I neuroni specchio (1992) di Di Pellegrino, Fadiga, Fogassi, Gallese e Rizzolatti - I grandi esperimenti di psicologia Nr. 13 -IMMAGINE
Rizzolati Giacomo

 

Uno dei compiti fondamentali della corteccia premotoria è quello di richiamare movimenti adeguati in risposta a stimoli motori. Gli importantissimi risultati del gruppo di Rizzolatti mostrano che tale compito viene eseguito anche in risposta al significato dei gesti di un altro individuo. Se si pensa alla dimensione collettiva in cui la scimmia (e non solo lei) vive, tale funzione assume un’importanza fondamentale. In particolare, alcuni neuroni vengono attivati esclusivamente da specifici movimenti dello sperimentatore e si attivano sia quando viene osservato il gesto, sia quando lo stesso movimento viene agito in prima persona dall’animale.

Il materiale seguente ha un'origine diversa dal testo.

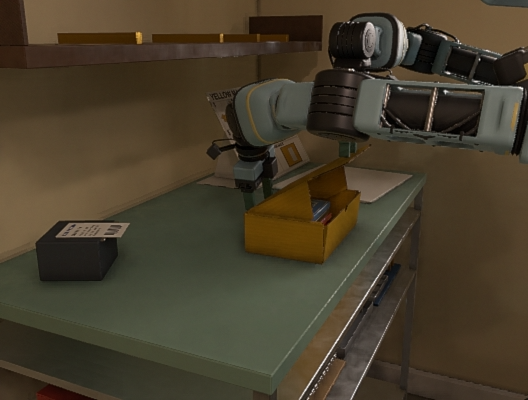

Questo permette ai ricercatori di teorizzare una nuova classe di neuroni e ricollegarsi a un dato già individuato in letteratura, ovvero la difficoltà di soggetti con aprassia nell’identificare il significato di gesti messi in atto da altri individui (Heilman et al., 1982). Questi straordinari neuroni vengono successivamente definiti neuroni specchio, per sottolineare la loro duplice valenza, osservativa e esecutiva. Quando guardiamo attentamente e comprendiamo un’azione, nel nostro cervello è come se la replicassimo, anche se rimaniamo immobili.

Probabilmente, ai tempi di questo primo studio, gli autori non si immaginavano le enormi implicazioni di tale scoperta, che ha portato al gruppo di Rizzolatti riconoscimenti nazionali e internazionali. Ad oggi, nella pratica clinica, i neuroni specchio sono ritenuti alla base di numerosi aspetti comportamentali e cognitivi dell’uomo e rimangono oggetto di numerosi studi. Ad esempio, Umiltà e colleghi hanno scoperto che determinati sottoinsiemi di neuroni specchio si attivano anche quando l’azione dell’altro viene vista solo nelle sue fasi iniziali, ricostruendo quindi in modo proiettivo la fine del gesto, sulla base della sua finalità (Umiltà et al., 2001). Questi neuroni praticamente predicono il futuro.

Numerosi studi hanno verificato l’implicazione del sistema mirror in costrutti relativi alla dimensione interpersonale, come l’empatia (Gallese, 2003) e di qui il passo ad analizzarne i risvolti nei disturbi di personalità è breve. Sperando che, tra le numerose potenzialità di queste straordinarie cellule, ci sia anche una notevole plasticità.